I thought about that and about Cait. From what I’d seen of her, she had a strength to her that my last lover had not. But she was a cop, and I didn’t need another run-in with the police. The brush with the Met had been close enough, and I was about to do something that would certainly put me further on their radar if the FBI hadn’t already tipped them off after what Jesse had given them. “I don’t think she’d go that way, even if she became interested.”

“She’s quite fragile—the war, her injuries—she has a lot going on. And there’s something else. Something that happened when she first got to Iraq that you don’t know. I pulled some strings and got her file, and—”

I stopped him. “I don’t need to know about that right now, Robert. I don’t want to invade her privacy any more than I already have. Let’s just get this done and hopefully stall Schmidt for a bit.”

“This could blow up in your face, you know,” Robert said, a soft, cautionary tone to his words.

“It likely will, but I have to solve my current problem, and I need a patsy, as the Americans say. It solves three problems at once, four really.”

“Best of luck,” Robert said and hung up.

Staring back at the outfit, I wished I could be human for just a few minutes so that a deep cleansing breath might feel, well, cleansing. But there was nothing for it.

I changed into the clothes, put up my hair, and slid the dark black wig over my head. Then I reached into the small shoebox that Robert had left and slid my feet into my stolen shoes.

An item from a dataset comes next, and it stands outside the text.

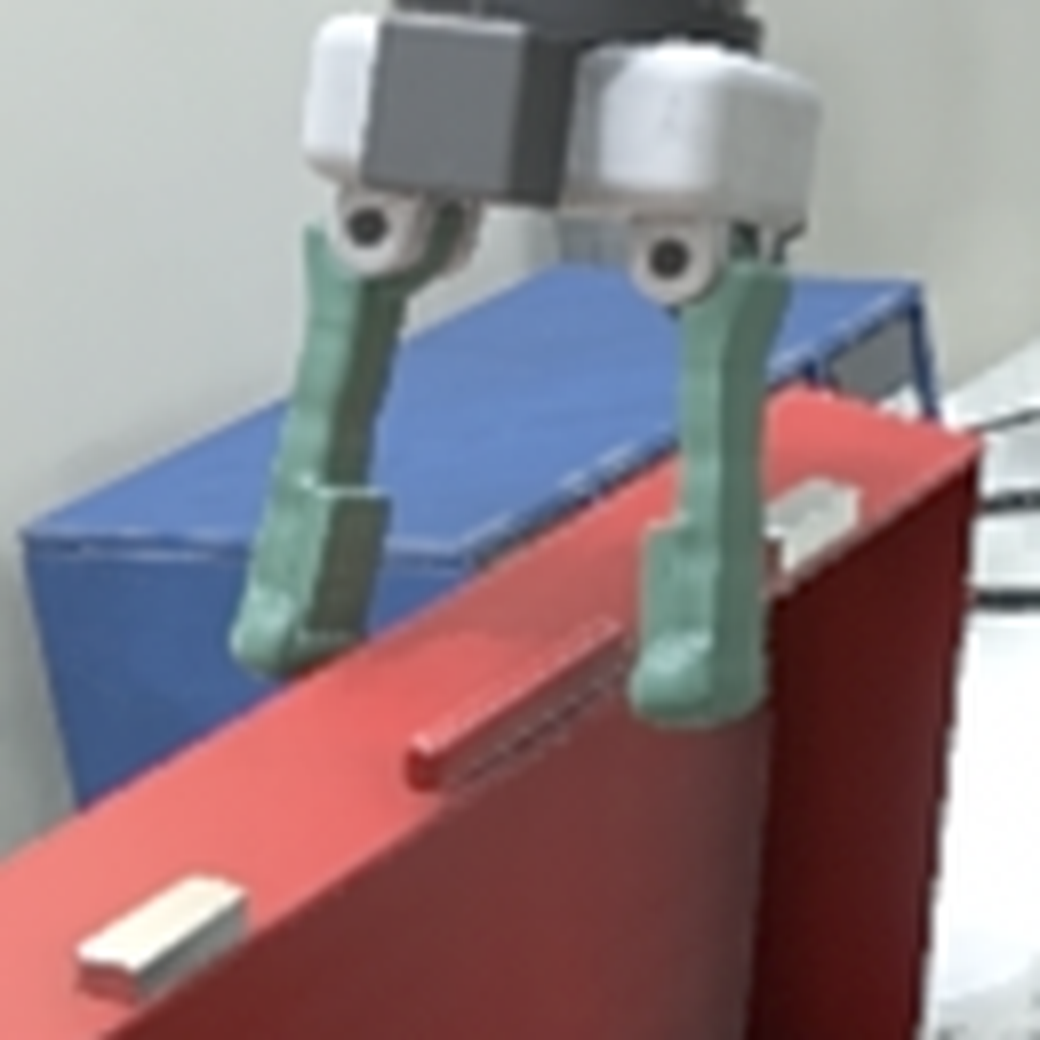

It was hours later, well after dark, when I found myself back in Monument Park. I watched as the door to my building opened, and Jessvin strode out. Swiftly and silently, I moved to the edge of the exhibit lodge and slipped on my gloves. The sound of his shoes on the pavement gave me a moment of pause. I could always back out. Try to find another way to do this. No, I told myself. I have to deal with this before he kills someone else. If I could pin it on Blackman, great, that would help. I looked down at my watch. Jesse had stayed later than usual.

I listened carefully to his steps and stayed quiet, waiting. He stopped and a cold hand scrabbled at my chest. Had he heard me moving? But then Jessvin started walking again. I gripped the stake tightly. Waiting. Waiting. Now.

I sprung from behind the monument and slammed the stake home before Jessvin could react. I only had a split second to register his accusing eyes before I drew the blade and took his head from his shoulders, but it was enough. He’d been shocked. I told myself it was just the surprise at being attacked and staked, not that he’d recognized me. I clamped my eyes shut for just a second, then knelt down and pulled out the stake. With a gloved hand, I reached in and pulled out his heart, placing it in the small plastic bag I had in my pocket.

Despite how gruesome and awful this was, there was a moment of excitement. I tried to tell myself that it was just the thrill of the hunt, a vampiric instinct, but it was an absolute lie. I’d set things in motion. She would be coming, assuming Bill did what I asked of him. With Jessvin’s heart in the bag, I took off down to Camp Two.